You can find hundreds of recipe ideas browsing online. Search “simple, healthy, home-cooked meals” and save the recipes that look appealing. Ask your family or friends for their go-to, easy recipes or flip through a cooking magazine for ideas. Look for recipes that call for fewer than 10 ingredients and take less than half an hour to prepare. Once you have a dozen or so favorites, create a list on your phone or write down a list of meal ideas and post it in your kitchen for easy reference.

Plan Ahead

The next step in preparing your own meals is planning ahead. Unfortunately, this is where many people fail, but it really doesn’t take much time. Set aside a few minutes on one day each week to plan out your meals. While planning, check your calendar to determine which meals you’ll be home for meals, and plan accordingly. Look at your list of meal ideas and choose which ones you want to make. Finally, make a grocery list of the ingredients you need to prepare each meal.

Stock Up

As you do your grocery shopping for the week’s meals, it’s a good idea to stock up on healthy non-perishable foods to make future meal prep that much easier. Keep canned goods or frozen foods on hand for nights when you don’t have time to make anything else. Your meal may not include fresh ingredients, but it’ll still be healthier than fast food.

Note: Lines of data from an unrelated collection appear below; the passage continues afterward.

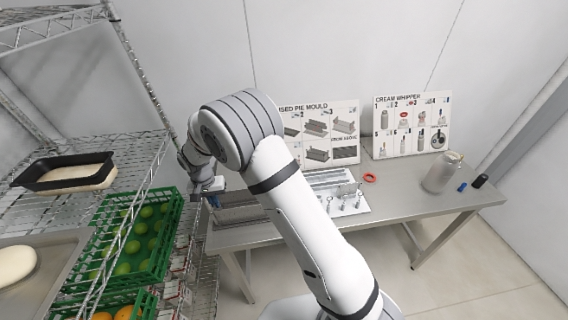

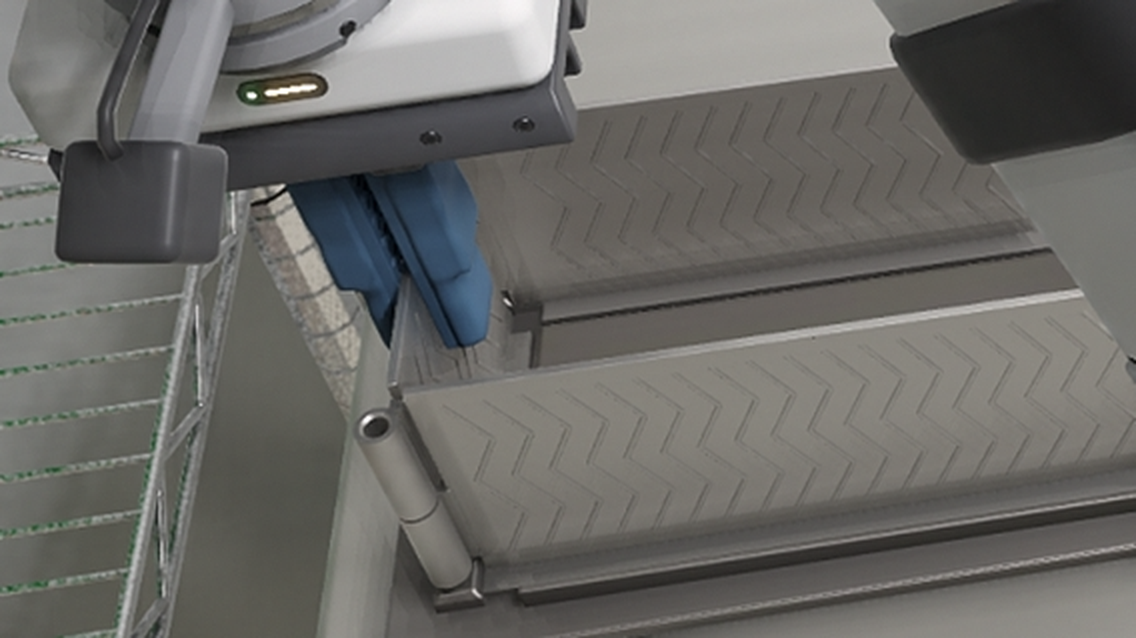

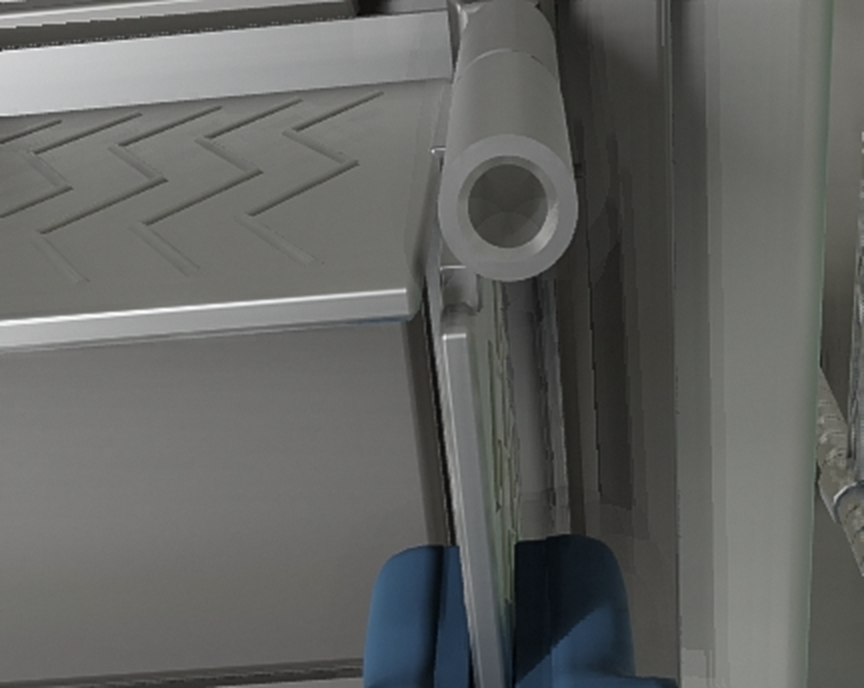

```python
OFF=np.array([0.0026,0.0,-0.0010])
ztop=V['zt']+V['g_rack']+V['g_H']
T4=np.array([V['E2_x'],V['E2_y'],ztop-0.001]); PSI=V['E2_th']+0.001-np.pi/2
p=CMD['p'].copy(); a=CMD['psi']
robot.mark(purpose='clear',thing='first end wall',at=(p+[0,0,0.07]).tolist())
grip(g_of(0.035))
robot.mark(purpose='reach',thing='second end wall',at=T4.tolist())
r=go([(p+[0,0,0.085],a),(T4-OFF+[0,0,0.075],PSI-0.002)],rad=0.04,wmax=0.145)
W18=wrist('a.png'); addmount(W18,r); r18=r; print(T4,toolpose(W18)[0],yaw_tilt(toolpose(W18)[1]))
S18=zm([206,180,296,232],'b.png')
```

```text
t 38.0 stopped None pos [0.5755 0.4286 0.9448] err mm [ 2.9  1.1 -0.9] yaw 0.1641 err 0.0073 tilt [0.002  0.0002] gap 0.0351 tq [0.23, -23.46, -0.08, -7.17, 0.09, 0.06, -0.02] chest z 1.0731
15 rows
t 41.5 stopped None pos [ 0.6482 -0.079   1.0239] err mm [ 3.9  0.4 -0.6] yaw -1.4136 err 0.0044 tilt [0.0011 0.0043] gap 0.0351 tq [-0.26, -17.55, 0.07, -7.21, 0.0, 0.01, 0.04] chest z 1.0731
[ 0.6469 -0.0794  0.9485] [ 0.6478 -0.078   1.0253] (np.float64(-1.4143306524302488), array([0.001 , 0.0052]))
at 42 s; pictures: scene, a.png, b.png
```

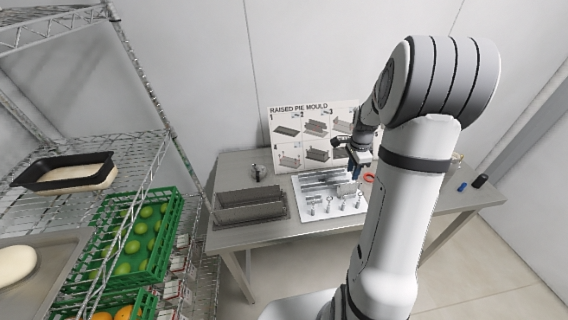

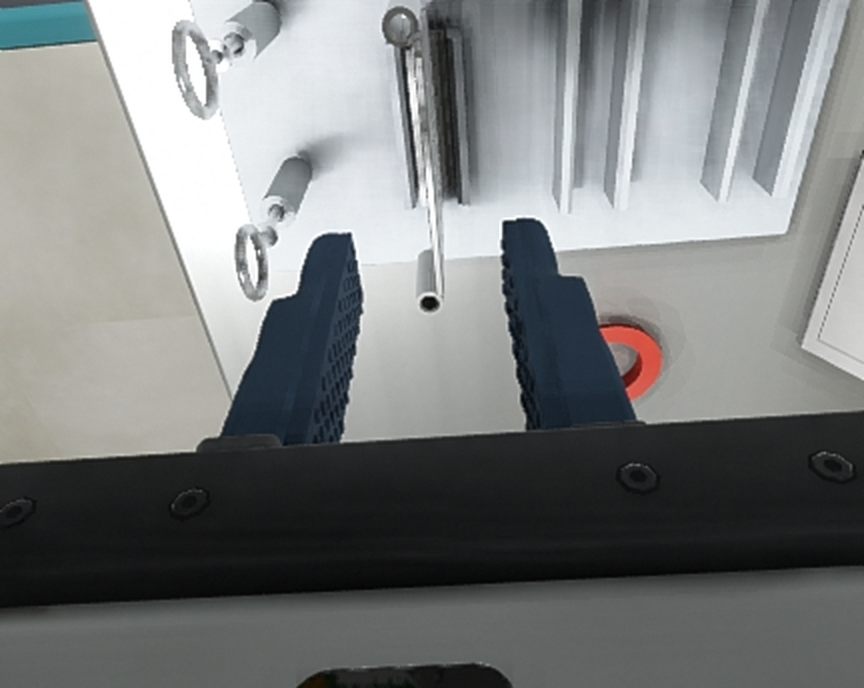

Fast food is popular because it’s convenient, it’s cheap, and it tastes good. But the real cost of eating fast food never appears on the menu. - Eric Schlosser

Prepare in Bulk

When you have extra time to prepare a meal, plan to make double or triple the recipe. This way you can eat leftovers the next night or freeze the leftovers to save for those days when you’re in a pinch for time. Soups, pastas, and casseroles store easily in the freezer, so don’t feel obliged to eat everything within 24 hours.

Make your week even easier by taking a few minutes to chop up a bunch of salad ingredients and store them in the refrigerator. When mealtime rolls around, toss the veggies together for a nutritious salad. If you eat a lot of rice or noodles, cook enough to last you through the week. You’ll save time and ensure you’re not enticed by your favorite fast food restaurants.

Use Your Slow Cooker

When planning your meals, don’t forget about the slow cooker hiding in your cabinet! It’s a simple way to get things cooked, and it’s so nice to come home after a long day to the smells of yummy food that is ready to be scooped onto a plate and enjoyed. Throw in the ingredients in the morning and by dinnertime, your meal will be ready to eat. Soups, stews, chili, BBQ, beef, and chicken all cook up nicely in slow cookers. So be sure to include several slow cooker recipes on your go-to meal list!